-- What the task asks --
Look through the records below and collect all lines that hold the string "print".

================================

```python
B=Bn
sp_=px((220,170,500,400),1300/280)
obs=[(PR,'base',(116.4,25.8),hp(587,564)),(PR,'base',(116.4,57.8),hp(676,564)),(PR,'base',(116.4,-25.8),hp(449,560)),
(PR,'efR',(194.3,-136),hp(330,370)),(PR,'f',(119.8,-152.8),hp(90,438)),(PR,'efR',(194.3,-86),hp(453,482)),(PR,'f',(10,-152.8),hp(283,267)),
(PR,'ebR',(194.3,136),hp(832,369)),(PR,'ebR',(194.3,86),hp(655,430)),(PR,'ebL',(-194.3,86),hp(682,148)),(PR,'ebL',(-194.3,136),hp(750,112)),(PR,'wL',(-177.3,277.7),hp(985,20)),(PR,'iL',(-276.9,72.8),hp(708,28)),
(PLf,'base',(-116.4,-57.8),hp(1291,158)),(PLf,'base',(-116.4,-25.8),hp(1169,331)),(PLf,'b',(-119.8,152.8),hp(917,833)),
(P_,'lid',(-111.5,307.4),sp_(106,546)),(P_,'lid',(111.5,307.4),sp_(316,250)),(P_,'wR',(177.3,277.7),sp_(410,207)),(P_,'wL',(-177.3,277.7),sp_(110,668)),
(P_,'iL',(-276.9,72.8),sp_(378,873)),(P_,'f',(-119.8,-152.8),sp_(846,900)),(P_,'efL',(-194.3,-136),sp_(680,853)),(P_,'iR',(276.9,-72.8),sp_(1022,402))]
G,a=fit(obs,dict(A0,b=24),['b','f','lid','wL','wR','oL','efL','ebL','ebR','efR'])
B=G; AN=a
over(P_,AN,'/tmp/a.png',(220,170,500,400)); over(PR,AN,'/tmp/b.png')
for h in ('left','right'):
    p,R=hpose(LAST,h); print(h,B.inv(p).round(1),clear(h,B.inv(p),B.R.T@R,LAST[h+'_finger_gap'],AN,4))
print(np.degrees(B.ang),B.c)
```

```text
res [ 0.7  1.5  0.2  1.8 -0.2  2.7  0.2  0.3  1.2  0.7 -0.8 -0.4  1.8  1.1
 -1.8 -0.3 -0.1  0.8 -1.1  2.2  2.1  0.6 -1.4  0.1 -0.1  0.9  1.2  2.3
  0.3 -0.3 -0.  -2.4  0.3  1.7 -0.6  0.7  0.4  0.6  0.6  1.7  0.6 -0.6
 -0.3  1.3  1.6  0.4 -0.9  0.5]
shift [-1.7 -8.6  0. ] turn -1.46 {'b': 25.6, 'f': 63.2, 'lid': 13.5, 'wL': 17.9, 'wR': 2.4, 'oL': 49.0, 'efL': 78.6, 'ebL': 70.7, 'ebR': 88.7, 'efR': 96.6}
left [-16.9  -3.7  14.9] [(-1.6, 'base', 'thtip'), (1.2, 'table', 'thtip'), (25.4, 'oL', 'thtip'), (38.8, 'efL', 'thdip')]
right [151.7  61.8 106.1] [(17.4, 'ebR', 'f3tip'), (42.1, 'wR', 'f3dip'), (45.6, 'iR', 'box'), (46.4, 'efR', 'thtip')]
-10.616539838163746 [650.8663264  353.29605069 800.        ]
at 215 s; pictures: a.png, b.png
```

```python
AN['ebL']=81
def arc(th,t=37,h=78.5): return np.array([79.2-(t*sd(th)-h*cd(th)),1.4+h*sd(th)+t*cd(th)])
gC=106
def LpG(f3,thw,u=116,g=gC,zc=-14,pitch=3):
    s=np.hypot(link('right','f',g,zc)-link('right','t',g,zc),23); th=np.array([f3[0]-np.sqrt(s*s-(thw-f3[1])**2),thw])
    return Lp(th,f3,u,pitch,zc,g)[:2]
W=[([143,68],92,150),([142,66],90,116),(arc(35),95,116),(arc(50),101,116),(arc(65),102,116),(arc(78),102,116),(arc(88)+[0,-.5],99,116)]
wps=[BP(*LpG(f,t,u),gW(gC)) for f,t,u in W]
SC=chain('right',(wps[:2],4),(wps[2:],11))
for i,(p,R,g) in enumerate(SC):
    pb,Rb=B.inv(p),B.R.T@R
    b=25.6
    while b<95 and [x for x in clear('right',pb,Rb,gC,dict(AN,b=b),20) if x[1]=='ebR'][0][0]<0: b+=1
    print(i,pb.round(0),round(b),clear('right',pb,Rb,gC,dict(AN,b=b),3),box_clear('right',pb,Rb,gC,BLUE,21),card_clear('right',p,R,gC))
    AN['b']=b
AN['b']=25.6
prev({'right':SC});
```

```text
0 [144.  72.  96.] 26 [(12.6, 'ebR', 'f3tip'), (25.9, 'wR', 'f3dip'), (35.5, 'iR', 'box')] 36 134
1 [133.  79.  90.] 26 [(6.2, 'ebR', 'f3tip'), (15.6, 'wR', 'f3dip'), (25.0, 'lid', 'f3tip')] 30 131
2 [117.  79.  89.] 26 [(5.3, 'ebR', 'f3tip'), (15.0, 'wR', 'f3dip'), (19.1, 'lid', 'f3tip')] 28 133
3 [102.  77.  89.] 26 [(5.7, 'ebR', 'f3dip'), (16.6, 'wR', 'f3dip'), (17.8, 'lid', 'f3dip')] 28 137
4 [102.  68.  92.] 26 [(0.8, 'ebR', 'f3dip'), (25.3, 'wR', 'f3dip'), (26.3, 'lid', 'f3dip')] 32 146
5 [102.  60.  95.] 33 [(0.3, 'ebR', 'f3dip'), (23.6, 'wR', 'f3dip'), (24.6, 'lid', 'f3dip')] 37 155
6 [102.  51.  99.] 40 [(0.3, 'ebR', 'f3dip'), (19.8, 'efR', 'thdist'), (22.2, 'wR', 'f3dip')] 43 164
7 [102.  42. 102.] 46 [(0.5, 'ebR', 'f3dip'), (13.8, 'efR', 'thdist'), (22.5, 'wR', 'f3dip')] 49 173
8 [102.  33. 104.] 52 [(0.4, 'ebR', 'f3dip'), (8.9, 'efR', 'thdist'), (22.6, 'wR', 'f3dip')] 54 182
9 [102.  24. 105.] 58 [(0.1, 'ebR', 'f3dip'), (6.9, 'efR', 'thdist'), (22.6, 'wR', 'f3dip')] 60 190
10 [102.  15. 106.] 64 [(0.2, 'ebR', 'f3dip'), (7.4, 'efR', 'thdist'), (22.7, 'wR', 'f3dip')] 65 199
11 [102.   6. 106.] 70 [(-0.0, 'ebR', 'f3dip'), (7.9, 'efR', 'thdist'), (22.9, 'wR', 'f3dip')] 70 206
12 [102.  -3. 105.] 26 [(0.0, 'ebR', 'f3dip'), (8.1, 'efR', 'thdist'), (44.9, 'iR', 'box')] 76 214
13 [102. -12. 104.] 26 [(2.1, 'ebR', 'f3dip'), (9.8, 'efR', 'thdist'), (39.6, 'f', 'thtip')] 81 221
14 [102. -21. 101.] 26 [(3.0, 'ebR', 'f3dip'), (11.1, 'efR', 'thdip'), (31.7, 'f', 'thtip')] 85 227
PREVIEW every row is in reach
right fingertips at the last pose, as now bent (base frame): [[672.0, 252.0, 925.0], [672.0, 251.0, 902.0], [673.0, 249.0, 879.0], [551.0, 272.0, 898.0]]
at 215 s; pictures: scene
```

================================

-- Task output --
    p,R=hpose(LAST,h); print(h,B.inv(p).round(1),clear(h,B.inv(p),B.R.T@R,LAST[h+'_finger_gap'],AN,4))
print(np.degrees(B.ang),B.c)
    print(i,pb.round(0),round(b),clear('right',pb,Rb,gC,dict(AN,b=b),3),box_clear('right',pb,Rb,gC,BLUE,21),card_clear('right',p,R,gC))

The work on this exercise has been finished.